Severino Ngoenha e Padre José Luzia defendem que há uma necessidade de se revisitar a história da intervenção da Igreja Católica na vigência do colonialismo português em Moçambique, numa altura em que se vive a terceira vaga da colonização. Os dois falavam durante o lançamento da obra “Moçambique: da colonização à guerra colonial, a intervenção da Igreja Católica”.
Uma obra escrita por dois escritores portugueses, Manuel Vilas Boas e Amadeu de Araújo, que retratam a intervenção da Igreja Católica no período colonialismo português em Moçambique. Uma intervenção que ajudou o país a perceber a ligação que existia entre a religião e a política.
Padre José Luzia, um dos entrevistados no livro é convidado a fazer comentários no lançamento do livro, disse que havia uma ligação directa entre a política e a religião, tal como a relação entre Dom Manuel Vieira Pinto, então Bispo de Nampula, e Samora Machel, então presidente da República.
“Quero dizer, o testemunho que temos, sobretudo do Vieira Pinto e o meu, não é tanto do tempo colonial. Atenção, que o Vieira Pinto ainda ficou até 2001. Portanto, é toda a relação de Vieira Pinto com Samora Machel”, disse o Padre José Luzia.

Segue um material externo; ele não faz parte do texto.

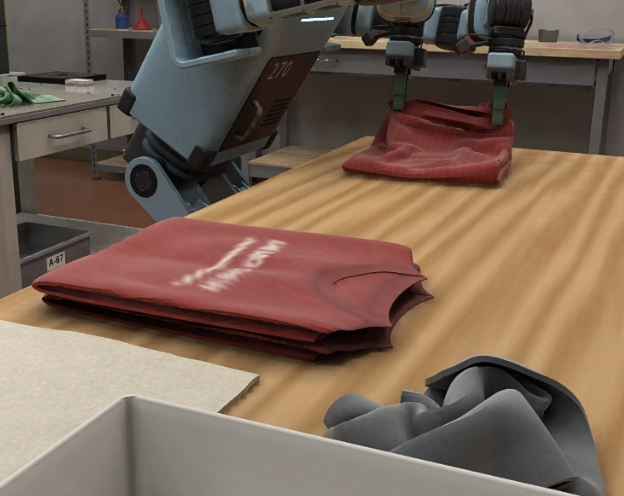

O sacerdote revelou ainda que o conteúdo do livro deve levar os leitores a uma percepção profunda da ligação entre religião e política. “Neste momento, nós precisamos de, ao ler este livro, perceber a profundidade, por um lado, do Evangelho de Jesus, porque agora às vezes aparece aí nas redes sociais que eles vieram com o Evangelho, mas ficaram com a terra e nós ficamos com a religião. Não é verdade”, revela.
E dá exemplo do que acontece com o próprio, quando diz que “aquilo que sou, politicamente, e sou profundamente político, não sou capaz de fazer uma homilia sem meter a mão na política. Não sou capaz. Porque, de facto, a fé e a política estão dentro de mim como alguma coisa que actua permanentemente. E eu não sou um crente a olhar celestialmente para as nuvens. Eu sou crente na conjuntura, e por isso fui o primeiro a ser expulso de Moçambique, a seguir à independência”.
Já Severino Ngoenha, que foi chamado para fazer a apresentação do livro, começou por dizer que as apresentações dos livros não têm que dizer o que os autores querem trazer, “têm que dar razões para as pessoas irem ler livros”.
Ngoenha disse que o livro “Moçambique: da colonização à guerra colonial, a intervenção da Igreja Católica” é um convite para rever uma parte da história moçambicana, mas também para revisitar a historiografia nacional.
“Estamos a 150 anos da terceira vaga da colonização, aniversário da escravatura, estamos a 50 anos de independência, o que foi a missão cristã. Recordar-se que em 1962, Paulo VI foi o primeiro a receber Agostinho Neto, Amílcar Cabral e Marcelino dos Santos, a dizer que, de um lado, o cristianismo não tem nenhuma novidade para os povos africanos, porque afinal de contas, a primeira terra do cristianismo foi a África, desde o primeiro século do cristianismo, e em segundo lugar a dizer que é legítimo que os africanos lutem pela independência, e foi a primeira grande personalidade a levantar-se contra a colonização e o aparecimento de libertação. Então, a Igreja tem os seus pecados, tem as suas virtudes, tem uma historiografia complexa e muitas vezes é tomada com demasiada simplicidade. Então, isto é um convite para revermos uma parte da nossa história e um convite da historiografia nacional para tomar a sério este tema”, revelou o filósofo.
O lançamento do livro, que já está à venda nas livrarias, contou com a participação de académicos, religiosos e estudantes.